Inspirasi perlawanan dari warga Samin lawan industri semen

Rappler.com

This is AI generated summarization, which may have errors. For context, always refer to the full article.

Inspirasi perlawanan dari warga Samin lawan industri semen
Ekspedisi Biru Dandhy Laksono memotret perlawanan masyarakat adat atas pembangunan pabrik semen. Penggerak perlawanan ini adalah ibu-ibu. Bagaimana kisahnya?
JAKARTA, Indonesia — Video berdurasi 39 menit 25 detik itu dibuka dengan kontradiksi pemandangan sawah di kabupaten Pati dan Rembang. Keduanya terletak di Provinsi Jawa Tengah. 

Tampak hamparan sawah hijau yang teratur dengan garis-garis irigasi di Pati. Sementara itu, di Rembang, tanah gersang, gundul, dan bekas galian terhampar, entah berapa hektar luasnya. 

Lalu scene kedua dalam foto itu menunjukkan sekumpulan ibu-ibu, menggunakan jarik (kain batik dalam bahasa Jawa), kebaya, dan capil (topi untuk bertani) duduk tenang dan berjajar, memblokir jalan di Rembang. 

Tapi ketenangan itu terusik oleh seorang pria berkemeja putih dan bertopi hitam. Ia berteriak lantang, “Menyampaikan pendapat itu boleh, tapi harus sesuai undang-undang.”

Namun tatapan ibu-ibu itu tak berubah, tetap lembut. 

Pria bertubuh tegap itu melanjutkan, “Atas nama undang-undang, ibu-ibu saya minta tertib menyampaikan pendapat, bukan blokir seperti ini. Kalau ibu-ibu melakukan blokir seperti ini, saya tangkap,” katanya. 

Entah apa yang dimaksudkan dengan “tertib” oleh petugas pria itu. Tak tampak di video itu, para ibu-ibu meraung-raung atau mencabik-cabik seragam para polisi tersebut. Yang ada, mereka duduk tenang sambil terus menunduk. 

Lalu polisi pun mulai beraksi, memecah kesunyian dan kebisuan mereka. Diangkatlah seorang ibu berkebaya merah jambu. Namun itu tak membuat rekan ibu yang lain bergeming, mereka tetap duduk, dan memblokir jalan. Duduk dengan tenang. 

Itu adalah adegan demonstrasi pertama yang disuguhkan sutradara film dokumenter Dandhy Laksono dalam ekspedisi Indonesia Birunya yang berjudul Samin vs Semen. Dalam video itu, Dandhy mengambil tiga latar, di Pati dan Rembang (Jawa Tengah), serta Tuban (Jawa Timur). 

Dalam video itu, Dandhy menceritakan perlawanan penganut ajaran Samin pada pabrik semen terbesar di tanah air; Semen Gresik, serta grup Indocement. 
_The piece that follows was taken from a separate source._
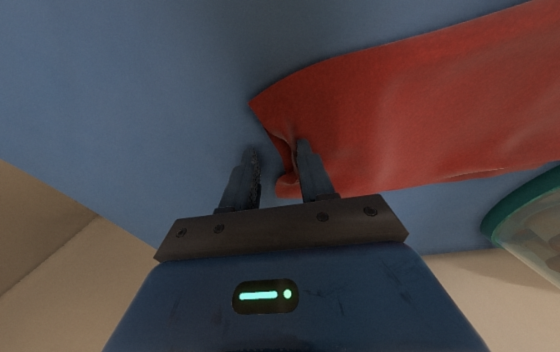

Warga guyub (rukun) mengadakan pertemuan-pertemuan pada malam hari. Mereka berdiskusi, bertukar pikiran, dan berharap bersama-sama, tanah mereka selamat dari mega proyek perusahaan semen raksasa tersebut. 

Bukan perlawanan pertama

Sejatinya, perlawanan itu bukan yang pertama. Warga Samin yang hidup sepanjang pegunungan Karst, Kendeng, Jawa Tengah, menurut video tersebut, pernah menolak membayar pajak kepada pemerintah kolonial Belanda pada 1890. 

Kemudian setelah kemerdekaan, perlawanan itu kembali terjadi pada perusahaan semen raksasa. (BACA: Cement plant sparks environmental debate in Indonesia)

Berikut daftar perlawanan mereka: 

  • 2006, PT Semen Gresik akan membangun pabrik di Kecamatan Sukolilo, Pati, Jawa Tengah. Warga Samin menolak karena dianggap mengancam pertanian dan mata air. 
  • 2009, warga Samin memenangi gugatan di PTUN (Pengadilan Tata Usaha Negara) hingga Mahkamah Agung. Pada tahun yang sama juga, PT Semen Gresik Indonesia mundur dari Pati dan pindah ke Kecamatan Gunem, Kabupaten Rembang.
  • 2010-saat ini, Grup Indocement masuk Pati dengan rencana pabrik di Kecamatan Kayen dan Tambakromo, tetangga desa orang-orang Samin. 
  • PT Semen Indonesia berhasil masuk Rembang dan mendirikan pabrik mulai 17 Juni 2014.
  • Kini sebagian warga Pati dan Rembang dibantu orang-orang Samin menghadapi Semen Indonesia dan Grup Indocement.

Gerilya vs teror

 Screen shoot dari youtube.

Joko Prianto, seorang petani asal Rembang, bertutur dalam video tersebut, bahwa awalnya gerakan perlawanan hanya dicetus oleh 6 warga saja pada tahun 2011. Anggota perlawanan bertambah pada tahun 2012, setelah laporan dampak lingkungan perusahaan tersebut keluar. Mereka punya alasan untuk menolak. 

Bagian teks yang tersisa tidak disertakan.